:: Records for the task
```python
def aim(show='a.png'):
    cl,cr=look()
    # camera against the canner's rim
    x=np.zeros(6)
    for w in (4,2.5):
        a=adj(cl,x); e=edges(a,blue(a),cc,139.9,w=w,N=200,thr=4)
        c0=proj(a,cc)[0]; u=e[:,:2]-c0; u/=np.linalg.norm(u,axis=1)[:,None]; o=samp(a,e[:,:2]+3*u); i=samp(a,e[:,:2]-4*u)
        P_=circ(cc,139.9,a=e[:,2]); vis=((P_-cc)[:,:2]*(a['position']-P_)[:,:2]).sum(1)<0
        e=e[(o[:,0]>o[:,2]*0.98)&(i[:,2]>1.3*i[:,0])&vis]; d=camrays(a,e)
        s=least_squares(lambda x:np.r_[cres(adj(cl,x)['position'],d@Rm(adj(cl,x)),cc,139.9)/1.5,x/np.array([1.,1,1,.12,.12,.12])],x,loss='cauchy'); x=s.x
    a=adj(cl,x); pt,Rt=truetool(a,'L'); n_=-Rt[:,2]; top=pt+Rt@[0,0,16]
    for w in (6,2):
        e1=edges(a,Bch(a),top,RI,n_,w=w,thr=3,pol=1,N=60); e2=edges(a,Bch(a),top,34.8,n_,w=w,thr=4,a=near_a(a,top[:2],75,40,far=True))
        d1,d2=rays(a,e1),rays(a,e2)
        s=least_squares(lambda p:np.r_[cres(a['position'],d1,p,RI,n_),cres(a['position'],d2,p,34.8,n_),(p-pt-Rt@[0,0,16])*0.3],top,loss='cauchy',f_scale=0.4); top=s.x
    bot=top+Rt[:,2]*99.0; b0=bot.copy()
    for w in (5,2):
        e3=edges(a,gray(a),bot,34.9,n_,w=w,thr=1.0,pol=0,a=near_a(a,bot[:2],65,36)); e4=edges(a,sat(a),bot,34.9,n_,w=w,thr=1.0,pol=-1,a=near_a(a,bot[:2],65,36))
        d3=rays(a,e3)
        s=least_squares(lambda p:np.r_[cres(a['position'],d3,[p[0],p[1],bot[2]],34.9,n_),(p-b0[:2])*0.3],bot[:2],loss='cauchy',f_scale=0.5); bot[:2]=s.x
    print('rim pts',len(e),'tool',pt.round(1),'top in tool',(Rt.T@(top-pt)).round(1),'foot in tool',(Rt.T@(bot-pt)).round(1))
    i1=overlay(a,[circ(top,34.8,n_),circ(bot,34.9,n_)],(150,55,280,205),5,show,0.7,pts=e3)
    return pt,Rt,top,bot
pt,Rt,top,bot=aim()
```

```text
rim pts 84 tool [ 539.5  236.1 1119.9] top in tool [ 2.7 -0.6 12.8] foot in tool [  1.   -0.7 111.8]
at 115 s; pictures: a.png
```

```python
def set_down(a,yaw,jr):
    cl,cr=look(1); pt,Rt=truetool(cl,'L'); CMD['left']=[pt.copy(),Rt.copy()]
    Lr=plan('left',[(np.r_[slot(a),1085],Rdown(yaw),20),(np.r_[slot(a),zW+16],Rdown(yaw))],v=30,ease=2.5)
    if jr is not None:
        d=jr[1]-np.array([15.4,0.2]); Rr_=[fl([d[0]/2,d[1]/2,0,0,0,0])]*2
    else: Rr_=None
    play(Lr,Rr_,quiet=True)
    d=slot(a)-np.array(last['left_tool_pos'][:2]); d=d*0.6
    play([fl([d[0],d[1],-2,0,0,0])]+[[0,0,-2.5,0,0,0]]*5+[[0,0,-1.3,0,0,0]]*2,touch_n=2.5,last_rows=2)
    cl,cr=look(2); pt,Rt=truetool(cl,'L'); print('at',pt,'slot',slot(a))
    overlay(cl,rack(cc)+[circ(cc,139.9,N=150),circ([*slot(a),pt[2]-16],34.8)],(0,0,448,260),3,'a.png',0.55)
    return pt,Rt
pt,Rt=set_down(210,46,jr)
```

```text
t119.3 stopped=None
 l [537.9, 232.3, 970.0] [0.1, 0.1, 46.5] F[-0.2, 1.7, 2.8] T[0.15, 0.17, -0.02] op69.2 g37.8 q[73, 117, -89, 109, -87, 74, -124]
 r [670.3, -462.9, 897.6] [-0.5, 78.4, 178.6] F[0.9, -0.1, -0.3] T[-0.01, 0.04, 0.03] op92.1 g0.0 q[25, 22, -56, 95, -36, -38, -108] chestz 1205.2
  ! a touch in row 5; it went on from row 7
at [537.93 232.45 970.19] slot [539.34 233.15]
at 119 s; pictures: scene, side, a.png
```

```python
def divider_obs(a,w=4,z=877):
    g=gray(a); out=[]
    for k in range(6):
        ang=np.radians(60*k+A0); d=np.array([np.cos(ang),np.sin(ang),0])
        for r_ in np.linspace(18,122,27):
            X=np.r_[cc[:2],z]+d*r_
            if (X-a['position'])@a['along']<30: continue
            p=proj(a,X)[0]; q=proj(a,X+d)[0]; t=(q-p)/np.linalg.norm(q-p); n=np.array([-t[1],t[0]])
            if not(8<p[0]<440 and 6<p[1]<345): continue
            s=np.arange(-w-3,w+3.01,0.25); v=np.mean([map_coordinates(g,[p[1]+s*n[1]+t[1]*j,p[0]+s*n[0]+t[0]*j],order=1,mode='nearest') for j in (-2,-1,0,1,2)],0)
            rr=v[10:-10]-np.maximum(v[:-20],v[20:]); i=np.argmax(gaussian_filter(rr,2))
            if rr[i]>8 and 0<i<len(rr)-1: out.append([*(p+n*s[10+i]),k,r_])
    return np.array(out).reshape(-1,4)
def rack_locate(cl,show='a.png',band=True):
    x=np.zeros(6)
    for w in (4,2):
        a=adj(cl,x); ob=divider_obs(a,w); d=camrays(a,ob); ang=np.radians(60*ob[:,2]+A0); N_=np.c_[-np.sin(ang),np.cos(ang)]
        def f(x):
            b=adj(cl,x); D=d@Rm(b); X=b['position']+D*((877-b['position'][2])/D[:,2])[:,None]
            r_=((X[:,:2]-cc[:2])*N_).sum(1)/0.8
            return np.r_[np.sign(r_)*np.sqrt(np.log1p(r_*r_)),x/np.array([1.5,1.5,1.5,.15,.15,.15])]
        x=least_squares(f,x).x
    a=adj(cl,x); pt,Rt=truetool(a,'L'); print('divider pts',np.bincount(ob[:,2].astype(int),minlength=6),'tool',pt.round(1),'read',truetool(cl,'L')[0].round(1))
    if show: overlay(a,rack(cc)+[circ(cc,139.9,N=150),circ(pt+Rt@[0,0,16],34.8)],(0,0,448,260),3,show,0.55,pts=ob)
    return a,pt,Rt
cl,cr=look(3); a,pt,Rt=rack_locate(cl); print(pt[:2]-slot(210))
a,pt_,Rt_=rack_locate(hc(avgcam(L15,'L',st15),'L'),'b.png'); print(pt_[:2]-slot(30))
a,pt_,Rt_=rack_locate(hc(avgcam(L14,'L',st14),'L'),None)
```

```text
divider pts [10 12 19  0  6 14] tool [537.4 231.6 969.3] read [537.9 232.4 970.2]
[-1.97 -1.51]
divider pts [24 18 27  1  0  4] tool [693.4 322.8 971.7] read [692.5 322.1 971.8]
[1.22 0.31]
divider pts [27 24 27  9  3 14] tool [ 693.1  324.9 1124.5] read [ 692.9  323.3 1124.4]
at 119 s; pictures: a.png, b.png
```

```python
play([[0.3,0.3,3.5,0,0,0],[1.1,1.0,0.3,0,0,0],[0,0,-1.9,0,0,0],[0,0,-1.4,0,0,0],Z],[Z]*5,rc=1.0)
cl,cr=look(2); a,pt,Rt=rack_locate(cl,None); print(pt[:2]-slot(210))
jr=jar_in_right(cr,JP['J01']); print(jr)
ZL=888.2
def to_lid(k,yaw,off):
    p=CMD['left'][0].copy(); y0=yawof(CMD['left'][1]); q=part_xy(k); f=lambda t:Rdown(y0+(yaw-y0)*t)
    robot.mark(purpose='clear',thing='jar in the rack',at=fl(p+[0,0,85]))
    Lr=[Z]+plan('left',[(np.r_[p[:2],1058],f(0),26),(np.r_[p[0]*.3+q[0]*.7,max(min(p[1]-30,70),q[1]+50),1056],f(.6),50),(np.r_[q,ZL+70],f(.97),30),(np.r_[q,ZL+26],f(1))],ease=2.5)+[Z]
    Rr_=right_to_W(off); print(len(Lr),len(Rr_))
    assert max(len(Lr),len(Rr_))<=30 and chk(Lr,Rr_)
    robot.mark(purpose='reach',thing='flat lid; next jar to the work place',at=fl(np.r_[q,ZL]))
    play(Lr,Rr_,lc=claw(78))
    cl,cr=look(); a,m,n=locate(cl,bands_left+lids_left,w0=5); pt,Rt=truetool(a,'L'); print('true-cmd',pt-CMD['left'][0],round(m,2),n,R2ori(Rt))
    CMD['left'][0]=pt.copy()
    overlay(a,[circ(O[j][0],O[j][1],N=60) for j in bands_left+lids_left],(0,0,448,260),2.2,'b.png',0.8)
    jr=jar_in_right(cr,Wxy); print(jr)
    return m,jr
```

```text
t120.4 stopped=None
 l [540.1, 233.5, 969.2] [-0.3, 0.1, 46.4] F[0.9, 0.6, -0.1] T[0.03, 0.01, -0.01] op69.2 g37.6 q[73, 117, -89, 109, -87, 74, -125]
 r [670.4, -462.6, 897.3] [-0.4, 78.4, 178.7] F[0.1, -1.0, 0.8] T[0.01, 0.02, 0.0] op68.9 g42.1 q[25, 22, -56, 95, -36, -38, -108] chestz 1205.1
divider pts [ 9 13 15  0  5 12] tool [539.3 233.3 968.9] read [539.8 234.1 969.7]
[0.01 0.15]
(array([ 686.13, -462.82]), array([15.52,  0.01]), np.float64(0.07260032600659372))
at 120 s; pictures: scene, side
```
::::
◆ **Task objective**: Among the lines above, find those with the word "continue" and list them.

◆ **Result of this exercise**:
            if (X-a['position'])@a['along']<30: continue
            if not(8<p[0]<440 and 6<p[1]<345): continue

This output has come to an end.